Leaving equipment inside the patient after surgery. These are all nightmarish situations for a patient. But all of them are among the most common types of medical malpractice taking place in the United States today. Hospitals and clinics are riddled with pathogens, including the most potent superbugs, such as methicillin-resistant Staphylococcus aureus.
Neglect in medical care can result in a serious infection, which can form the basis of a negligence lawsuit. Surprisingly, according to a study, only 17% of healthcare workers routinely inform uninfected hospital patients about the risks of hospital infections. Young children and infants are equally prone to making common medical errors due to a lack of direct participation in decision-making and patient care. By mastering the application and methodology of RCA, health professionals can effectively promote changes and improvements in the healthcare environment, which translates into better patient care and a reduction of medical errors.
Root cause analysis (RCA) is a process for identifying the causal factors of a medical error that can cause a sentinel event. An adverse event in a healthcare setting can be attributed to a medical error and not meeting the threshold of malpractice or negligence. Therefore, identifying the root cause of a medical error can better determine the need for additional training and resources. Through a review of the data collected by the Joint Commission, the most common categories of clinical errors that cause patient death, and that can be prevented by analyzing the root causes, have been identified. Nurses can also make mistakes in the postoperative phase of treatment, such as administering incorrect medications, inadequate intervention that causes infection, or lack of adequate post-operative instructions that cause complications.

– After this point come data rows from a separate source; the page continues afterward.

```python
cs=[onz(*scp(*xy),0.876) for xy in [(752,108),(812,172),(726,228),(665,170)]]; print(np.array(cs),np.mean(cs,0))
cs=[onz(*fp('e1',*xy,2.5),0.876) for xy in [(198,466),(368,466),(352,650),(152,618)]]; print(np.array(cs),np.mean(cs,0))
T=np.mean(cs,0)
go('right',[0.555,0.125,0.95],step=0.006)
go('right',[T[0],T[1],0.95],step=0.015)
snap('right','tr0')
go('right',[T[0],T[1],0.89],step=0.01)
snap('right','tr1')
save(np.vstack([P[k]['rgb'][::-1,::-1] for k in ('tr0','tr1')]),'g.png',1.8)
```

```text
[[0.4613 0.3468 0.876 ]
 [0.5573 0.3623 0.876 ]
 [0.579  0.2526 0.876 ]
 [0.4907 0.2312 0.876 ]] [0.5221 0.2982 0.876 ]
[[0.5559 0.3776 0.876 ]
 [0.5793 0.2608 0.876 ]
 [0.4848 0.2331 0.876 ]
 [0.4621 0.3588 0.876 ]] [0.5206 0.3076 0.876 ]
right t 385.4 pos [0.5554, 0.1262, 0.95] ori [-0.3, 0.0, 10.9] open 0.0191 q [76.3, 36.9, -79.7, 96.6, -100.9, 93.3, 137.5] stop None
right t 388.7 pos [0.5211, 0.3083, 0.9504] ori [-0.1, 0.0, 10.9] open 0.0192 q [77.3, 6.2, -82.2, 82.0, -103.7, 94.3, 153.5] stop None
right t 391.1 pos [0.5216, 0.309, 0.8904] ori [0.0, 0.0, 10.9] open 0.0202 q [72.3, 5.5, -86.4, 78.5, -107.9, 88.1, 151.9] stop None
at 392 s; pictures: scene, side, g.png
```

Hospitals can also standardize storage areas and avoid drug containers that look similar. When developing these interventions, the team must evaluate the list of root causes, consider their interrelationships, and explore risk reduction and process improvement strategies to prevent future errors at a systematic level. The interprofessional healthcare team plays an invaluable role in preventing medical errors; teamwork is crucial to identify strategies and solutions that reduce the burden of medical errors on the healthcare system. Surgery in the wrong place is one of the main causes of medical errors that can be mitigated by several pre-operative security checkpoints and has been the subject of a sentinel event alert by the Joint Commission.
Healthcare professionals should be familiar with the different types of medical errors to better understand the adverse effects that can occur. Other strategies include using color-coded intravenous lines, using standard concentrations of vasoactive agents, labeling syringes immediately after preparation, and capitalizing differences in drug labels with similar names. The following cases illustrate various types of medical errors, the process of analyzing the root causes by which the errors were identified, and how interventions were implemented in each situation to prevent similar errors in the future. Common types of medical errors include surgical errors, diagnostic errors, medication errors, equipment failures, patient falls, hospital-acquired infections, and communication failures.
Since most medical errors can be prevented, a comprehensive RCA can improve patient safety and allow healthcare organizations to serve as models for others.